Foto: Lutz Reinhardt

Dort, wo der Ziegenmelker in die Nacht flattert und eindringlich sein Quirooquirooquiroorri knarrt, schöpft sich das lange zerschossene Land aus der Natur neues Leben. Auch sehr seltenes, wie die Glattschlage oder den Ziegenmelker. Michaela Tiedt-Quandt führt auf Wunsch Naturfreunde in die Schönower Heide, hoffend, den Ruf der drosselartigen Nachtschwalbe aufzuspüren. Wenn, dann tönt er stundenlang in die Abenddämmerung. Bei aufsteigendem Vollmond betört das Bild alle Sinne.
Am Aussichtsturm zum Wildgatter schenkte uns die Frau, die eine feste Wurzel in der Heide geschlagen hat, eine interessante Stunde bei Holunderblüte- und Kornblumentee und erzählte beherzt vom Schönower Heide Verein e. V.. Der kümmert sich gemeinsam mit den Berliner Forsten um die Hege und Pflege dieser märkischen Landschaftsperle. Die schimmert besonders herbstwärts im nuancenreichen Lila. Die Besenheide färbt dann das 534 Hektar große Naturschutzgebiet zu einem Warmtongemälde. Kaum vorstellbar, dass dieses Revier allein auf Menschenhand basiert. Ohne den Eingriff wäre die Heide längst wieder Wald und ihre mosaikartigen Strukturen aus kleinen Baumgruppen, weiten Silbergrasfluren, Moosen und Flechten und offenen Sandern verloren. Auf einem Rundwanderweg (zwei oder sechs Kilometer) kann man all das im Wandel der Jahreszeiten erleben. Und mit etwas Glück kann der Wanderer auch scheues Wild bestaunen.

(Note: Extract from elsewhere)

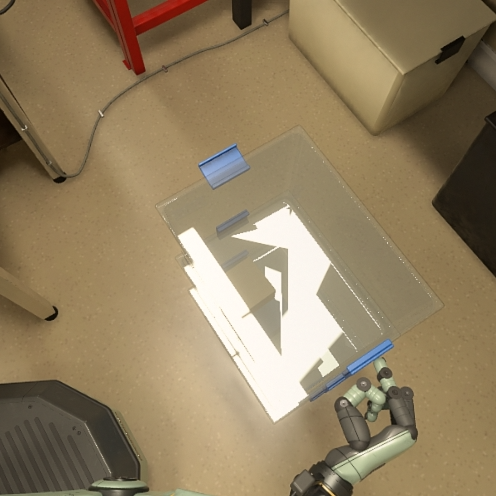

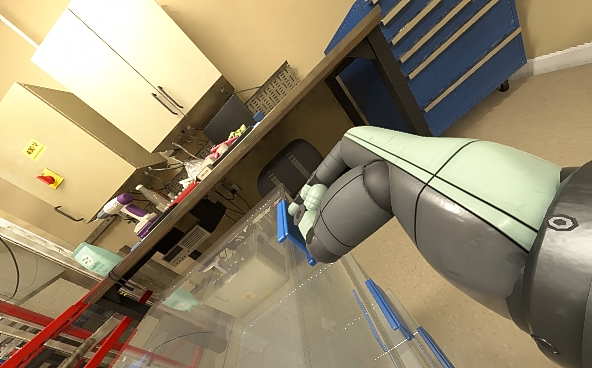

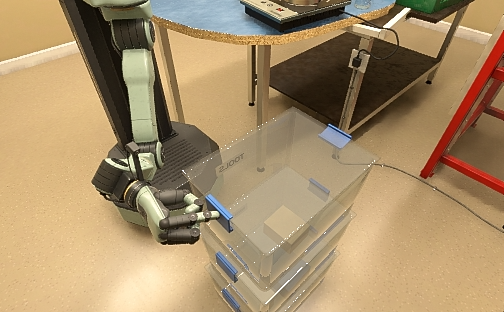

Michaela Tiedt-Quandt schwärmt für die Forstwirtschaft. „Du erlebst die Jahreszeiten, bist immer draußen – es ist einfach schön.“ Und so wundert es kaum, dass sie auch leidenschaftlich für den Naturschutz eintritt. (Foto: Lutz Reinhardt)
Michaela Tiedt-Quandt schwärmt für die Forstwirtschaft. „Du erlebst die Jahreszeiten, bist immer draußen – es ist einfach schön.“ Und so wundert es kaum, dass sie auch leidenschaftlich für den Naturschutz eintritt. (Foto: Lutz Reinhardt)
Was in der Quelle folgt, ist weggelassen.